On Oct 23, 2014, at 15:18 , Mark Allman <[email protected]> wrote:

>> How does this compare to resolvers with one or two (or four) orders of
>> magnitude more clients behind them?  
> 
> Presumably pretty well.  I only know of old results here, but Jung's
> IMW 2001 paper suggests that the cache hit rate levels off after 10-20
> users.  I have in mind that there is a more recent (but not last year)
> validation of this, but I don't have a reference at my finger tips.

The cache hit rate may level off, but the query rate to the caching recursive 
doesn’t.  The key variable is at what point (how many users) cache misses start 
to occur every $TTL seconds.    It’s at that point that a shared caching server 
becomes critical.  

Say for example that occurs at 1,000 users.  In that case, at >1000 users there 
is a linear relationship between queries sent by clients and queries blocked 
from hitting the authoritative servers.  If that’s the number, then in an 
infrastructure with a million users that caching server is saving the 
authoritative servers from orders of magnitude increase in queries for a 
particular name, not 2x or 3x as you claim.

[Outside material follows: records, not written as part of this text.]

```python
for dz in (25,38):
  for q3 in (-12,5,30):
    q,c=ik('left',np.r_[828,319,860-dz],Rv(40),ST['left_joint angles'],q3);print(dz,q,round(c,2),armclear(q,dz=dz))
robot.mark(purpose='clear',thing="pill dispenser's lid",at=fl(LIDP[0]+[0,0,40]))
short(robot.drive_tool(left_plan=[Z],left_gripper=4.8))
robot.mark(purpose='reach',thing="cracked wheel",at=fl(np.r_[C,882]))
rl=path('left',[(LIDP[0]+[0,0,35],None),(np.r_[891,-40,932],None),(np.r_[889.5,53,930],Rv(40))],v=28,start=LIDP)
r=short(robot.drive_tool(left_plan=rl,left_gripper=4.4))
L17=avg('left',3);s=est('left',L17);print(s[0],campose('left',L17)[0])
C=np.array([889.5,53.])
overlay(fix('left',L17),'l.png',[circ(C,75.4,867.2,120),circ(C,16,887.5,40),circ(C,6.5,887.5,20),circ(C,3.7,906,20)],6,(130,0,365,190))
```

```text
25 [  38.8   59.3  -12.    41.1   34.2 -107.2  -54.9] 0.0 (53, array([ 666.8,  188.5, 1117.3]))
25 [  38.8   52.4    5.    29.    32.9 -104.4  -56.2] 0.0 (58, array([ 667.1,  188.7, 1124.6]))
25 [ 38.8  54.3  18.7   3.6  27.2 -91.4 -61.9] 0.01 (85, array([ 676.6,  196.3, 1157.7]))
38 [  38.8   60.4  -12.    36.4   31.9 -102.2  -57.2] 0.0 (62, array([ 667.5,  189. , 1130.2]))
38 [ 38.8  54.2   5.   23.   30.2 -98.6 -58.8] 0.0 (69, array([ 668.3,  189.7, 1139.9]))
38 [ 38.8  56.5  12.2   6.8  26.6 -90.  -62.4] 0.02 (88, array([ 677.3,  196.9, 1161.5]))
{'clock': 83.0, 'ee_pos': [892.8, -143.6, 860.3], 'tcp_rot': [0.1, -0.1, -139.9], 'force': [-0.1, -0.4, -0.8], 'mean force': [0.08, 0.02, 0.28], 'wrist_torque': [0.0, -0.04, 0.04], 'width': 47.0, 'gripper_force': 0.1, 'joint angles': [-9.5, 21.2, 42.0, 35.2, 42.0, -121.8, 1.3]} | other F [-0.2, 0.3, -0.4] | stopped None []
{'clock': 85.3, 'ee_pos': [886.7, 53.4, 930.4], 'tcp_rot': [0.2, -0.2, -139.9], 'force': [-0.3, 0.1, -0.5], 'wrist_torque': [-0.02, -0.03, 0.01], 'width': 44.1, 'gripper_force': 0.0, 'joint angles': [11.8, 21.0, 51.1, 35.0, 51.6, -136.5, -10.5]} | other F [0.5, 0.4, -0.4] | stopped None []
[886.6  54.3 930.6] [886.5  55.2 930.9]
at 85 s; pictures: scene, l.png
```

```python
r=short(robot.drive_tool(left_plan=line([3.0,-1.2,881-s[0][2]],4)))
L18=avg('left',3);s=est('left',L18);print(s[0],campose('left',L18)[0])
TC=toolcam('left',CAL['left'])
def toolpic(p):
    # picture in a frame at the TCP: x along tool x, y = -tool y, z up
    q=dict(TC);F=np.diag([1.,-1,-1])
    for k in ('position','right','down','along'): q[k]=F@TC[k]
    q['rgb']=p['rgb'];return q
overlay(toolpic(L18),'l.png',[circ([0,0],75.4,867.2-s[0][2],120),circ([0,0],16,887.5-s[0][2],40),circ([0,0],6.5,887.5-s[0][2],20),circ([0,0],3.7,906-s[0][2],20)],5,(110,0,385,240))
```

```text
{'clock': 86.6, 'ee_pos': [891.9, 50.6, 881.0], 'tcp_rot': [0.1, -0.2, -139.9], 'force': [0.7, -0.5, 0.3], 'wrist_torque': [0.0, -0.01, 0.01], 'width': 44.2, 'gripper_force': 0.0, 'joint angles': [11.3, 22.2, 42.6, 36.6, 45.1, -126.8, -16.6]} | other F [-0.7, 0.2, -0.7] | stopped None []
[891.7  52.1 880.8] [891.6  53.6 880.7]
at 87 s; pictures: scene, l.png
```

I don’t see where you’ve done the work that allows you to extrapolate your 
numbers to the Internet at large.  Your tiny sample just isn’t representative 
of the caching recursive servers that handle the majority of the Internet’s 
queries.

As a TLD operator, and the operator of some very busy second level 
authoritative servers, I don’t care about the offices or neighbourhoods of 100 
people behind a single caching resolver suddenly deciding they should all run 
their own resolvers, and bypass the local cache.  That’s a tiny drop in the 
bucket compared to the hundreds of millions of users behind a small handful –– 
low tens of thousands –– of caching resolvers.   If we have that situation you 
can expect your $15/yr domain registration to be more like $50 or $60, and your 
$15/mo hosting plan that comes with DNS services to start charging you 
similarly 

>>> - There is also a philosophical-yet-practical argument here.  That is,
>>>   if I want to bypass all the shared resolver junk between my
>>>   laptop and the auth servers I can do that now.  And, it seems to
>>>   me that even given all the arguments against bypassing a shared
>>>   resolver that should be viewed as at least a rational choice.
>>>   So, in this case the auth zones just have to cope with what shows
>>>   up.  So, do we believe that it is incumbent upon (say) AT&T to
>>>   provide shared resolvers to shield (say) Google from a portion of
>>>   the DNS load?
>> 
>> It doesn’t look to me like your paper has done anything to capture
>> what it looks like behind AT&T’s resolvers, so I’m not sure how you
>> can come to that sort of conclusion.
> 
> Correct.  This is a thought experiment with exemplars that I gave names
> to. 

Your exemplars don’t match your experiment.  You appear to be trying to make an 
economic argument for a major change to the infrastructure based on an 
unrepresentative sample.

You ignored my comments on how TTLs in delegation-centric zones like TLDs 
actually work.. it seems to me there are some bad assumptions about the 
behaviour of the DNS underlying this work that make it hard to use it to 
suggest any sort of change to current operations.